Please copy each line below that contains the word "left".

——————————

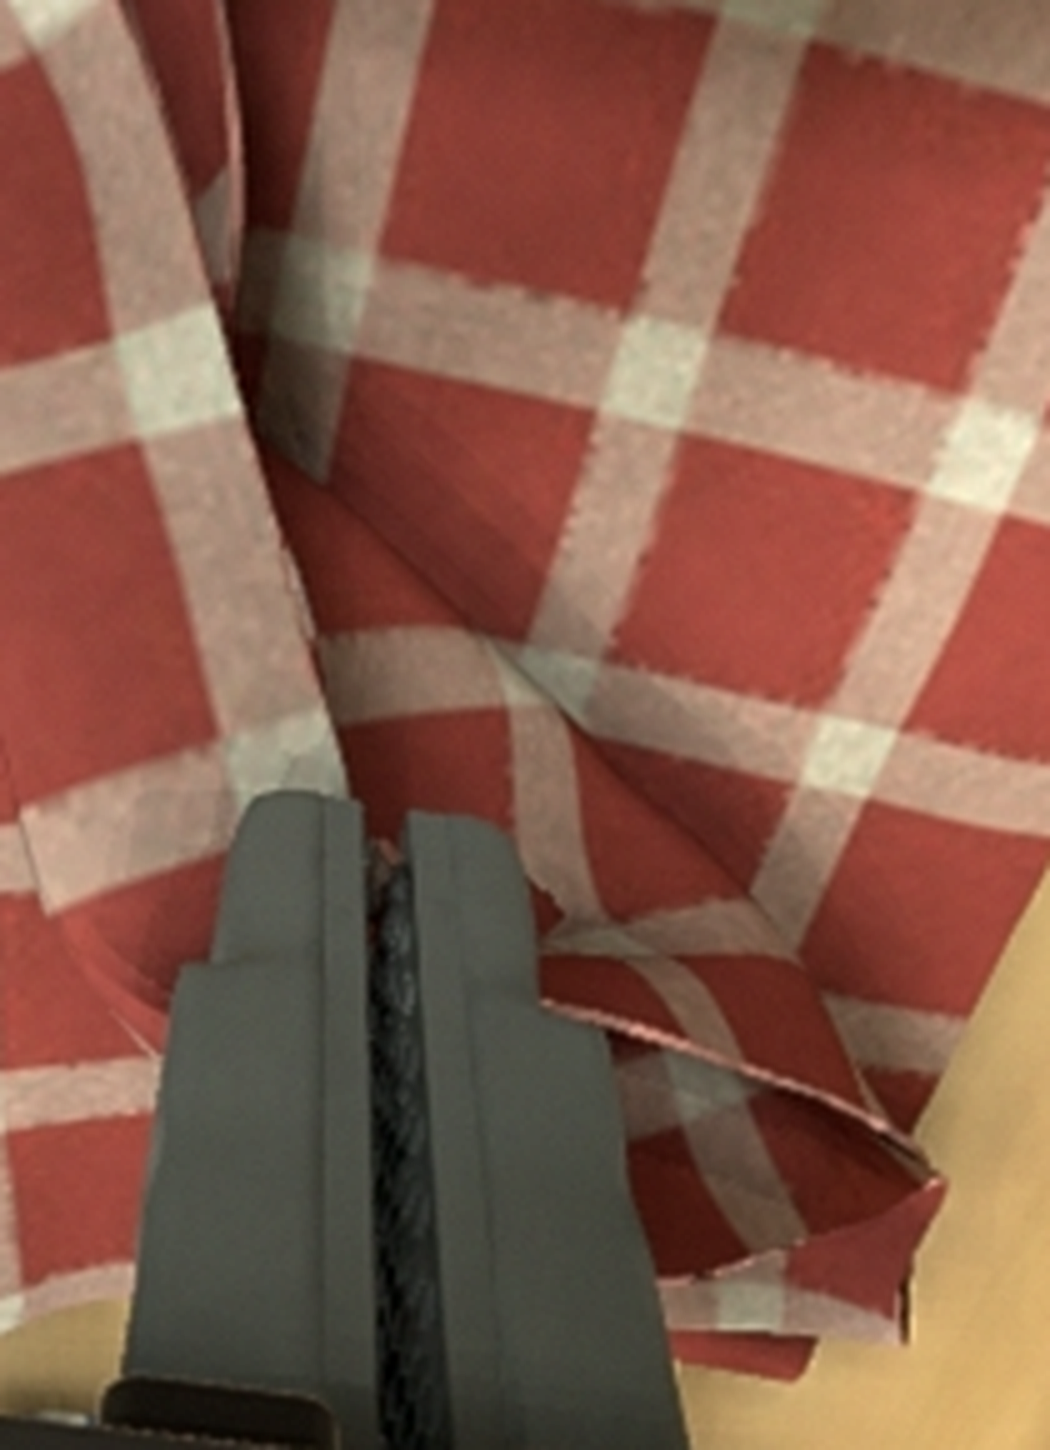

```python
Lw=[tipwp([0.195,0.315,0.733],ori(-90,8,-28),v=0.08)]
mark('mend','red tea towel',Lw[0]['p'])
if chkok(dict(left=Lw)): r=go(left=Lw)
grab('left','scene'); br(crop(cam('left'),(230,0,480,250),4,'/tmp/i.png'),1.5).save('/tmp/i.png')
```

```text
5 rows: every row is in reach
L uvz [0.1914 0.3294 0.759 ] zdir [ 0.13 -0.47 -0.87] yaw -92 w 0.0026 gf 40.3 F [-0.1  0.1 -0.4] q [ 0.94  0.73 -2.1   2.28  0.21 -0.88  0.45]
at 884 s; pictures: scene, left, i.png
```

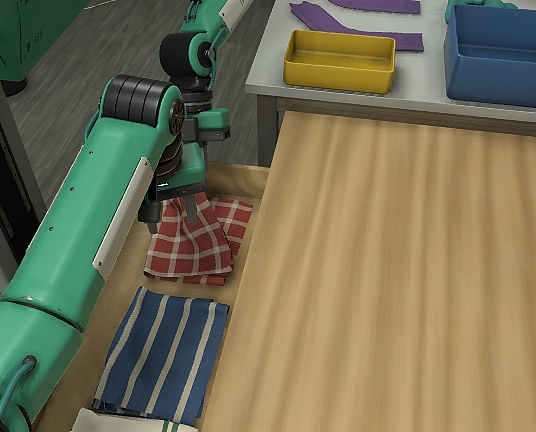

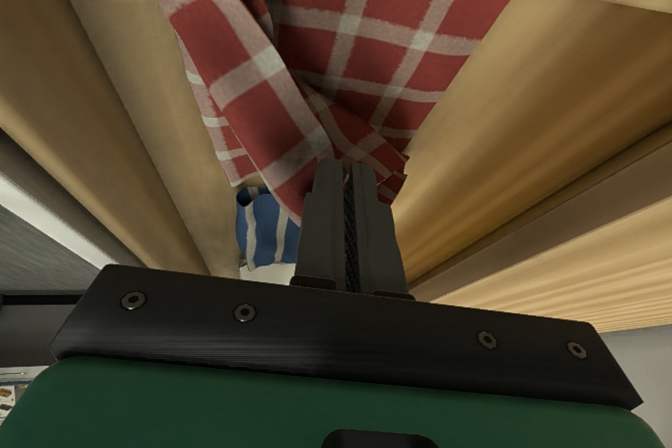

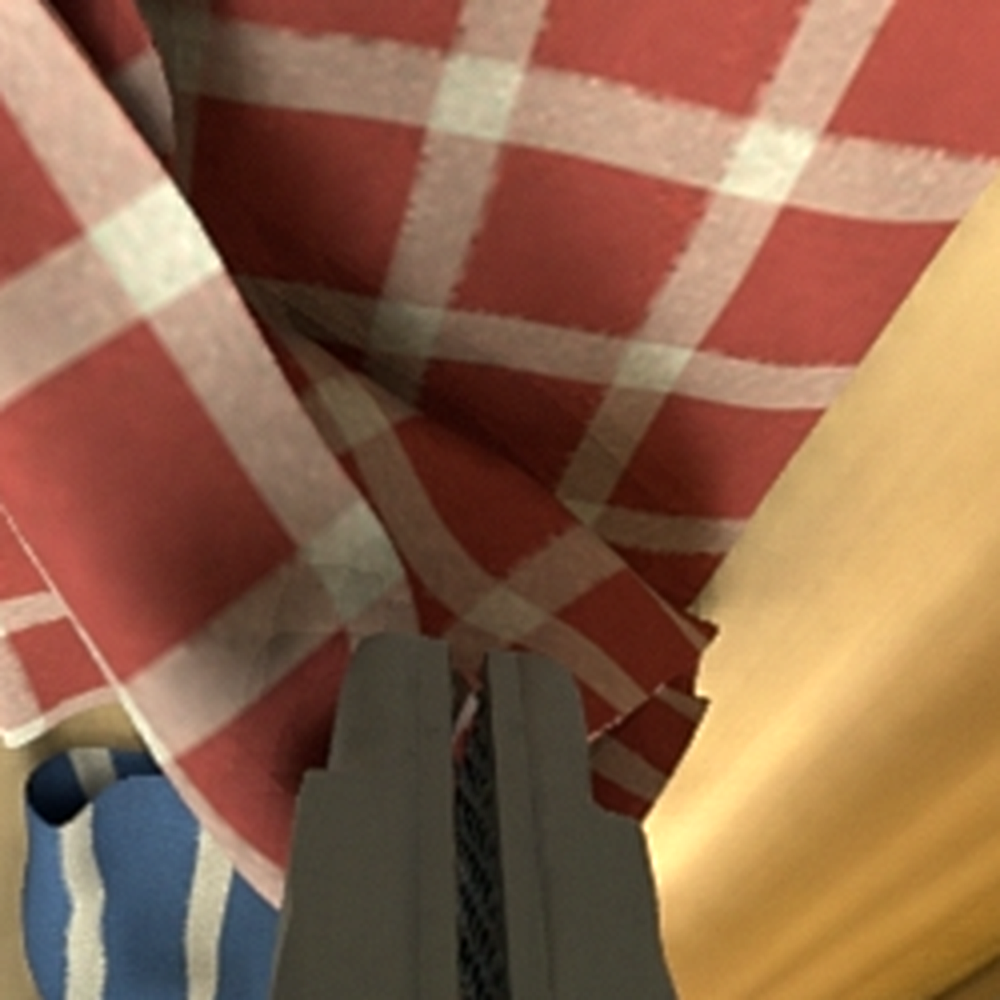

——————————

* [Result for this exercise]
if chkok(dict(left=Lw)): r=go(left=Lw)
grab('left','scene'); br(crop(cam('left'),(230,0,480,250),4,'/tmp/i.png'),1.5).save('/tmp/i.png')
at 884 s; pictures: scene, left, i.png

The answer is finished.